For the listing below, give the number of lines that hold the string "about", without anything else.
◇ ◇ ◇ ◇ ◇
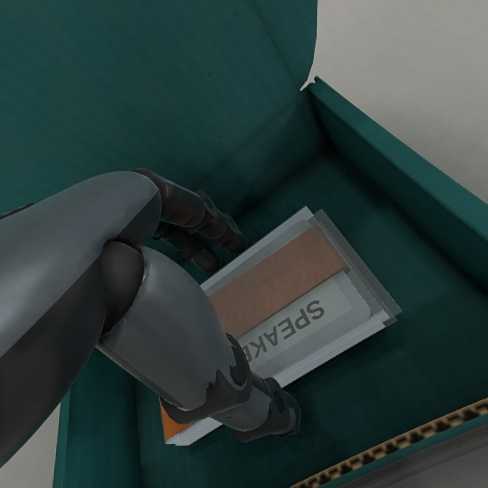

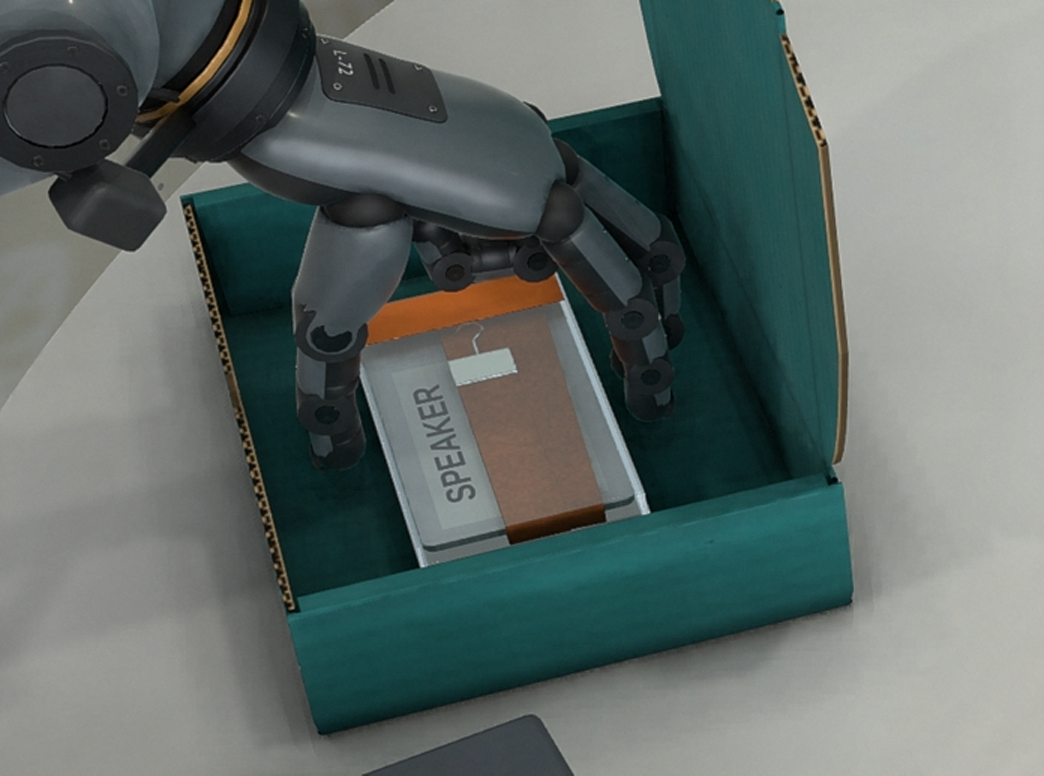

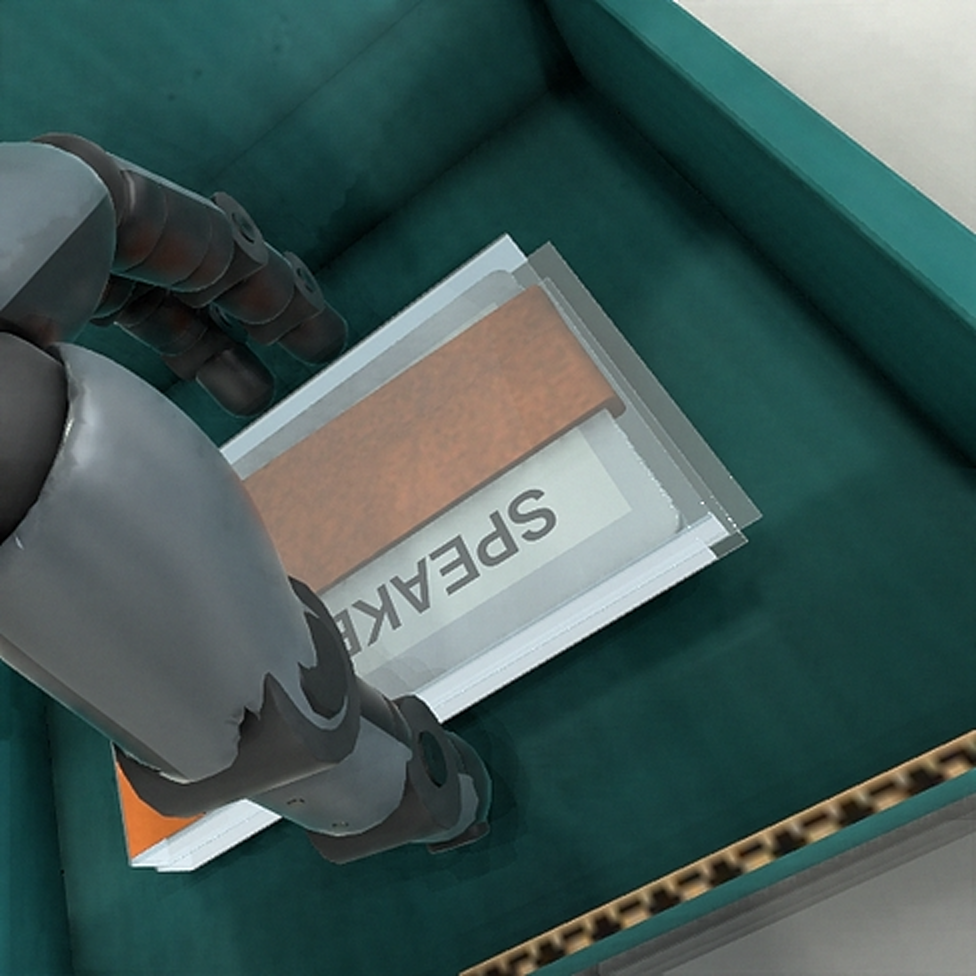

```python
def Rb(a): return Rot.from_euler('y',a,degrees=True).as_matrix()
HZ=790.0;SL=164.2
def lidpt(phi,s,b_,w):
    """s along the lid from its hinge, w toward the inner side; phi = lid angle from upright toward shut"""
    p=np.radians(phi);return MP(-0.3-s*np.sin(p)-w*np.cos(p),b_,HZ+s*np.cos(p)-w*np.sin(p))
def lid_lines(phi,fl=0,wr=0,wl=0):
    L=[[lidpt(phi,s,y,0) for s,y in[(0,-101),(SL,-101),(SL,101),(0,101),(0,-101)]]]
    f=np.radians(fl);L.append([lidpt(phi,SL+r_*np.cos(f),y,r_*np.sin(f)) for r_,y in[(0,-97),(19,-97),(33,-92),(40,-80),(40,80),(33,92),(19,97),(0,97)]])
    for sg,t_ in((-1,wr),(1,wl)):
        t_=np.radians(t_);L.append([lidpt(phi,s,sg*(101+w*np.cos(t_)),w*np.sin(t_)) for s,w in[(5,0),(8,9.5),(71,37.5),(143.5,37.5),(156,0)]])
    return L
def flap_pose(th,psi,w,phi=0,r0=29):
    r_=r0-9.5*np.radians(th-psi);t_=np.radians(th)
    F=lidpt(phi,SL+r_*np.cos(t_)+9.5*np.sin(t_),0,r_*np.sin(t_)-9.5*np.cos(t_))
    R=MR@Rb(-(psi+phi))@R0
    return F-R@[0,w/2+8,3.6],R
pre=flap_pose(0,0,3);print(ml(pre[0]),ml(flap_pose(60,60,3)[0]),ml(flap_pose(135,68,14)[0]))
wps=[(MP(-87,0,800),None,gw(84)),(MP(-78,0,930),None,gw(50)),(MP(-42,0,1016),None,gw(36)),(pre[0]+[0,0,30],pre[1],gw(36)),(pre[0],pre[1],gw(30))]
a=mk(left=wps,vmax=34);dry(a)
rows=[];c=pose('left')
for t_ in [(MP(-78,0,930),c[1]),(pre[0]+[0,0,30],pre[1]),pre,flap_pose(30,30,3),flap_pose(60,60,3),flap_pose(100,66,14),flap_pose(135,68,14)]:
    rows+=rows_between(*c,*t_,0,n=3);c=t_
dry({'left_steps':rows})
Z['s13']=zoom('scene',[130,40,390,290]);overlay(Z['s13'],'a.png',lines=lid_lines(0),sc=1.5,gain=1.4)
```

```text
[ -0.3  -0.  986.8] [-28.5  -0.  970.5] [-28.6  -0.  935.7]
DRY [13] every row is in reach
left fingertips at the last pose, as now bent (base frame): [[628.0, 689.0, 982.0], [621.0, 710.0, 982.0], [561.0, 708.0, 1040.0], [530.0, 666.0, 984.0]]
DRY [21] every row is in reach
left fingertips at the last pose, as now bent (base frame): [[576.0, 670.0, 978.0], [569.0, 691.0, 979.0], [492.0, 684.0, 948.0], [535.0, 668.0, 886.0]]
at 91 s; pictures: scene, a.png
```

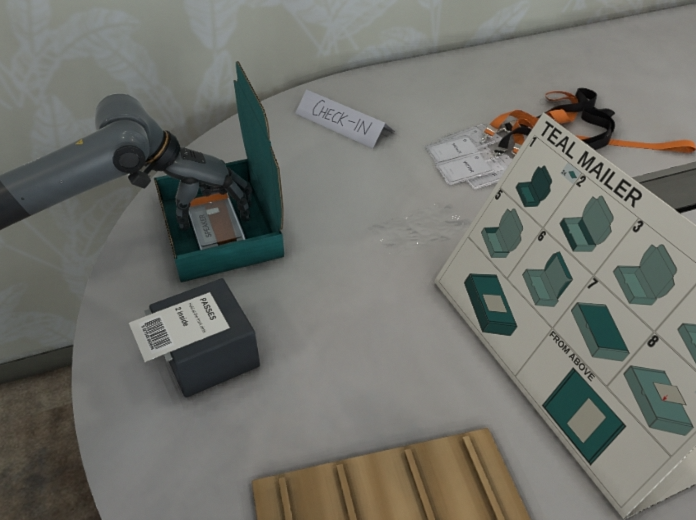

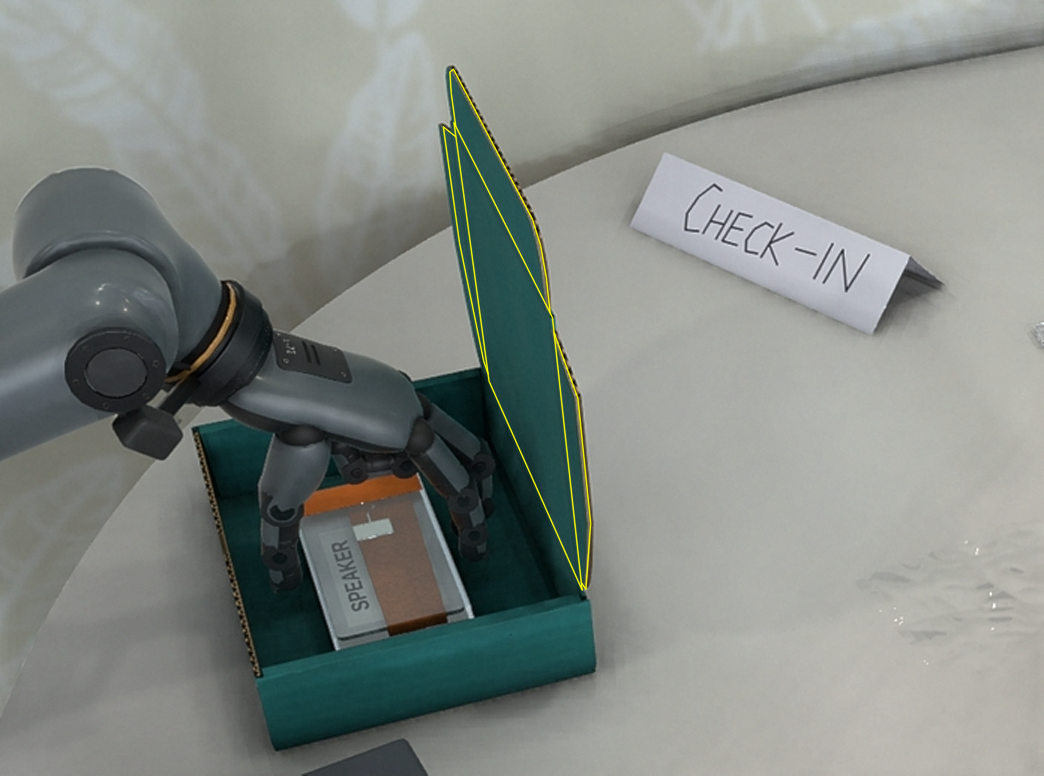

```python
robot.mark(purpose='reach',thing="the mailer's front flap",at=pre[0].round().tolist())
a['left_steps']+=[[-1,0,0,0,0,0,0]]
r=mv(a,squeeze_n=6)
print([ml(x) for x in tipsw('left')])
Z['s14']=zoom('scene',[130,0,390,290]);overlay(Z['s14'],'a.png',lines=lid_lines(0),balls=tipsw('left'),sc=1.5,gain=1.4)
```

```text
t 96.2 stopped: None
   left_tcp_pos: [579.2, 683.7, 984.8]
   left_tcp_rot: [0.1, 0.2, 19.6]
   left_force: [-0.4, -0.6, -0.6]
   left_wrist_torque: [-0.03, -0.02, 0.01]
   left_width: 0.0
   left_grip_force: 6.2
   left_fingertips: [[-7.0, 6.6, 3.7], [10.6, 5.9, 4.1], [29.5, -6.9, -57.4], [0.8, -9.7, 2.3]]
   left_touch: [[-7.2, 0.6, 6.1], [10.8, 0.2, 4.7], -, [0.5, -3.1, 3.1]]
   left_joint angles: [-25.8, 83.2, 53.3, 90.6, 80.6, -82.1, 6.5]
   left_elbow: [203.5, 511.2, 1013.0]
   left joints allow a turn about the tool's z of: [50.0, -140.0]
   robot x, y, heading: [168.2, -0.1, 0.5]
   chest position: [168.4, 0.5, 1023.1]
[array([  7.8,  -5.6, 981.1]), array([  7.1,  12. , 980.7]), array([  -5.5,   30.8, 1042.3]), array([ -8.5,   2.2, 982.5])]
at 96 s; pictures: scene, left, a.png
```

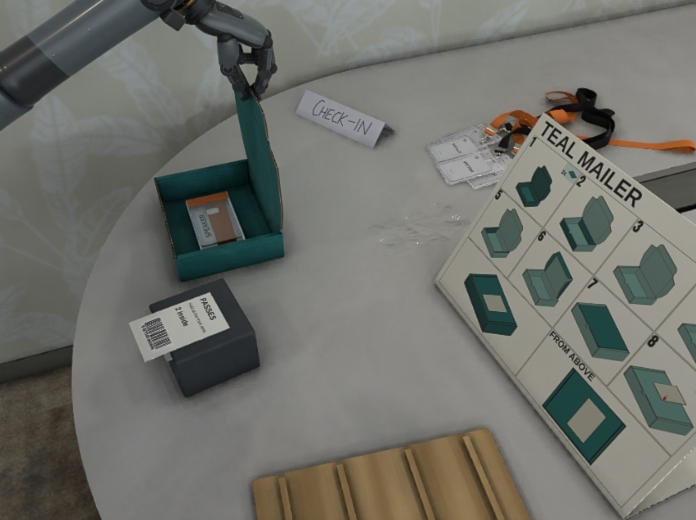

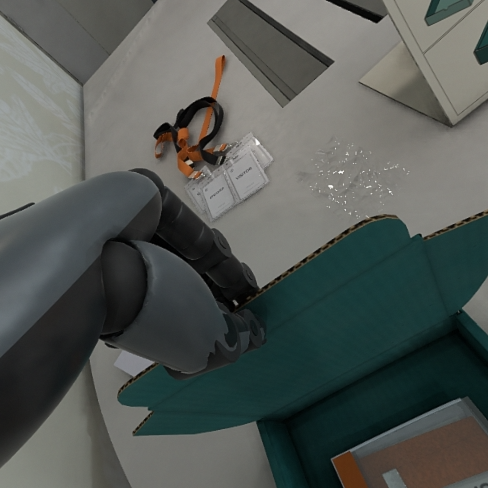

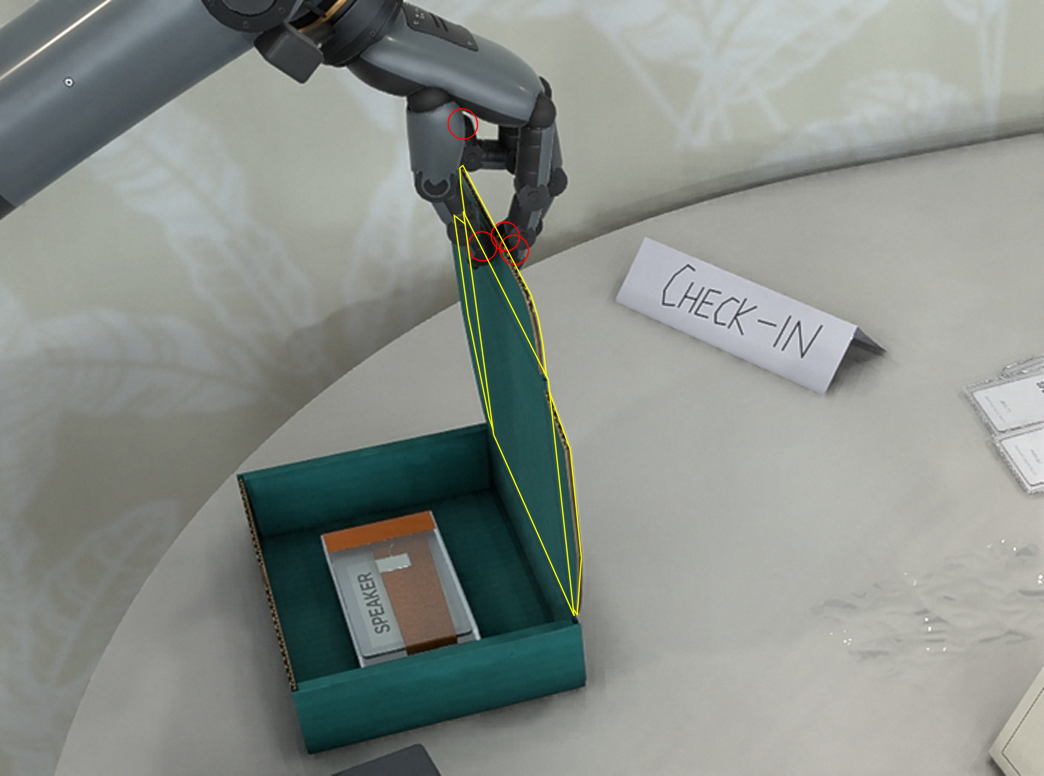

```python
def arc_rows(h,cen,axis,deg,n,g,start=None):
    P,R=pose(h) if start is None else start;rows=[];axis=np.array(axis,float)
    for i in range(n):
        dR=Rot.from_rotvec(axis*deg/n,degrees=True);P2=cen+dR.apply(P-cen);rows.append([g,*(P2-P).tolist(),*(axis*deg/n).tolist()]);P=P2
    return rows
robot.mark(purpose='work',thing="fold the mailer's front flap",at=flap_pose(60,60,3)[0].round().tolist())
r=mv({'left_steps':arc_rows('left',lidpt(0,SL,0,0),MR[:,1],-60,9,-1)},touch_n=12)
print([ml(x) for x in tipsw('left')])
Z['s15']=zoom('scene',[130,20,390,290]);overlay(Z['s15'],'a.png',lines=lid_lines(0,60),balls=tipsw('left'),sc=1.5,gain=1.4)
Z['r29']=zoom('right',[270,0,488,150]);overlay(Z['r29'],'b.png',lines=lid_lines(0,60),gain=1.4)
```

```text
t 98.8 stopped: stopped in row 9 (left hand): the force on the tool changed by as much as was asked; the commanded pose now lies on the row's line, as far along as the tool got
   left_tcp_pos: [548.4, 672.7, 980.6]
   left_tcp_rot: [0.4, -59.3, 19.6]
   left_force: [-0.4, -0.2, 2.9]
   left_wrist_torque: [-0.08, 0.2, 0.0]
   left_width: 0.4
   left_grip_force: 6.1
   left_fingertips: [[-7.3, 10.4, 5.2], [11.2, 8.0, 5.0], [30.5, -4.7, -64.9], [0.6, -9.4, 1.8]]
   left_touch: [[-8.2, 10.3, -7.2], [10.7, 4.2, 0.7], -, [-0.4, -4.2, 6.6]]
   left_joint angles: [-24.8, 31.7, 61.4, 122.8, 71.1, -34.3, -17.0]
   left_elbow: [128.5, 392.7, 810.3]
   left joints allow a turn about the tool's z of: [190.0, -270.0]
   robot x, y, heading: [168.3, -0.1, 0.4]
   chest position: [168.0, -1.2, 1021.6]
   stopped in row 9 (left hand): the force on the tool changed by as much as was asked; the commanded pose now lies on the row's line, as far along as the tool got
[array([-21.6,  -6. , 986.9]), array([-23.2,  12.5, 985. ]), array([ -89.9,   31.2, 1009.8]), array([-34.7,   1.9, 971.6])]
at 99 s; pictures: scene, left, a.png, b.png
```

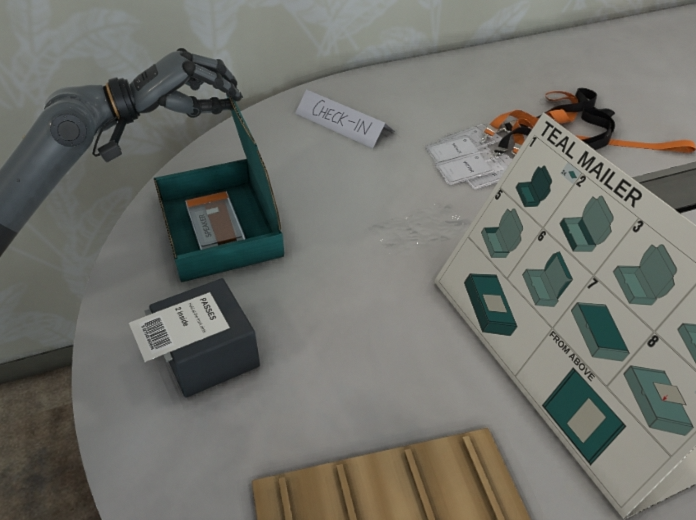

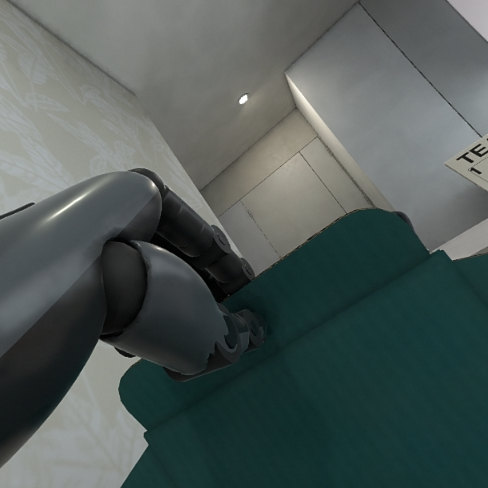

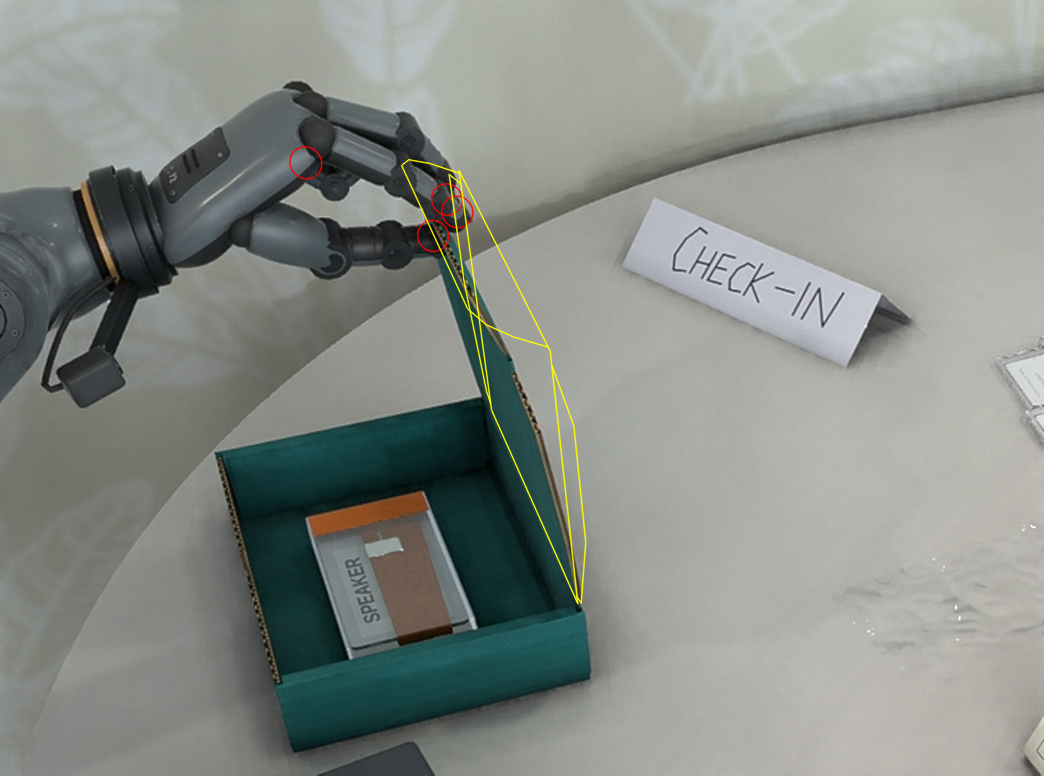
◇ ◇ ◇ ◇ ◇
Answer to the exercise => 2